大阪大学医学部附属病院 医療情報部

Achievement Detail

診断支援の判断根拠に応用可能な医学知識自動蓄積システムの構築

診断支援の判断根拠に使える医学知識を自動で蓄積するシステム

年度
2022
タイプ
学会発表
キーワード
AI(機械学習), システム, 医学知識, 医療従事者支援, 自然言語処理
Authors
和田 聖哉、岡田 佳築、真鍋 史朗、小西 正三、武田 理宏
学会
第42回医療情報学連合大会
開催地
札幌市

ひとことで言うと

疾患名と、その疾患に起因する症状・合併症を含む文をBERTベースの機械学習モデルで自動認識し、医学知識データベース構築を支援する研究。

Keywords

システム、医療従事者支援、AI(機械学習)、医学知識、自然言語処理

なぜこの研究をしたのか

AIを用いた医療診断支援システムでは、知識獲得に限界があり、医学知識データベースの更新にも大きなコストがかかることが課題であった。また、各システムで使われた知識データベースは自由に二次利用できる形で公開されておらず、診断支援システムが孤発的に開発されている実情があった。そこで、深層学習による自動分類器を用いて、医学知識データベース構築を支援することを目指した。

どう調べたか

日本語BERTモデルを初期値として用い、疾患に関する文書から「疾患名」と「その疾患に起因する症状・所見または合併症を含む一文」を判定する文書分類モデルを構築した。

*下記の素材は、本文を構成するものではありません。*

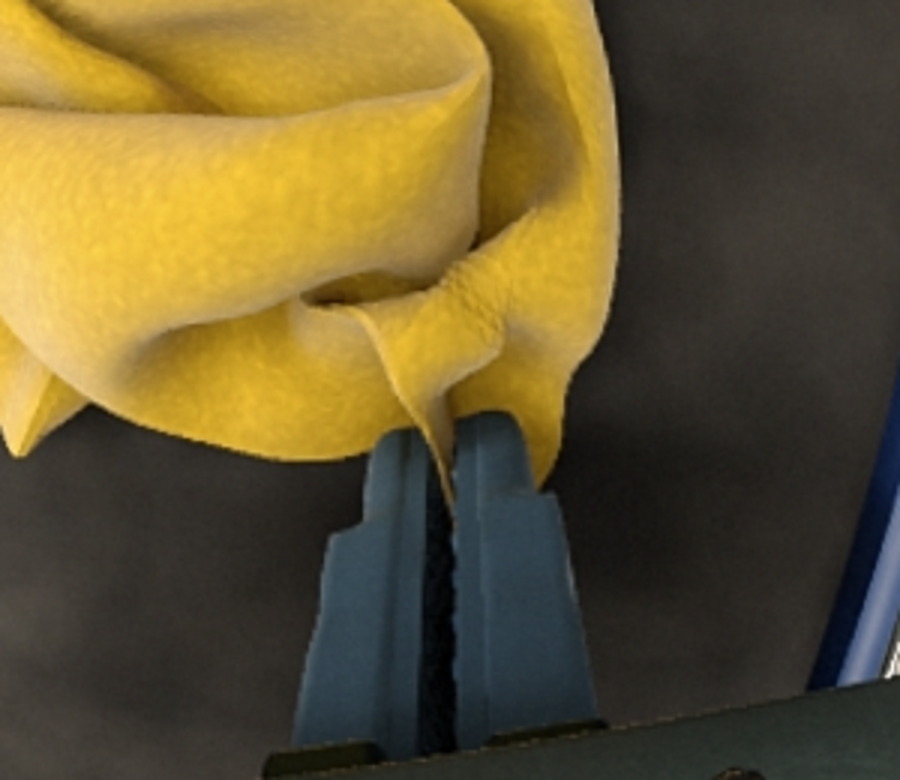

データには、Wiki-40Bの日本語データセットから疾患記事を抽出したWiki-diseaseを用い、400文書を学習・検証用、100文書を評価用とした。事前学習では、医学文書によるドメイン適応、文書構造を表すstructural markers、疾患名や対象文を示すentity markersの有無を組み合わせて比較した。評価指標にはF1-scoreを用いた。

何がわかったか

ベースラインモデルのF1値は90.4%であり、医学文書によるドメイン適応を追加してもF1値は90.4%で変化しなかった。一方、structural markersを含めたモデルではF1値が91.5%に上昇し、entity markersの事前学習も加えたモデルでは最も高い91.9%となった。

本研究により、日本語の疾患文書から、疾患名とそれに対応する症状・所見または合併症を含む一文を、ゼロ照応にも配慮して認識できる機械学習モデルを構築可能であることが示された。

なぜ大事なのか

診断支援システムの判断根拠として使える医学知識を、自動的に蓄積する仕組みにつながる可能性がある。医学知識データベース構築の負担を減らし、将来的には誰でも利用可能な形で公開される知識データベースとして、診断支援への応用が期待される。

次に目指すこと

疾患名の特定には標準病名マスターとのテキストマッチングを用いたため、表記ゆれに十分対応できていない点が限界として挙げられている。今後は、深層学習モデルによる固有表現認識を実装する予定である。

また、本研究の検証はWikipedia文書を対象としており、疾患総説や教科書など他の文書種に対応できるかは未検証である。今後は、多様な文書種に対して同様のモデルが適用可能かを検討する。さらに、症状だけでなく検査に関する記述も取得対象へ拡張する予定である。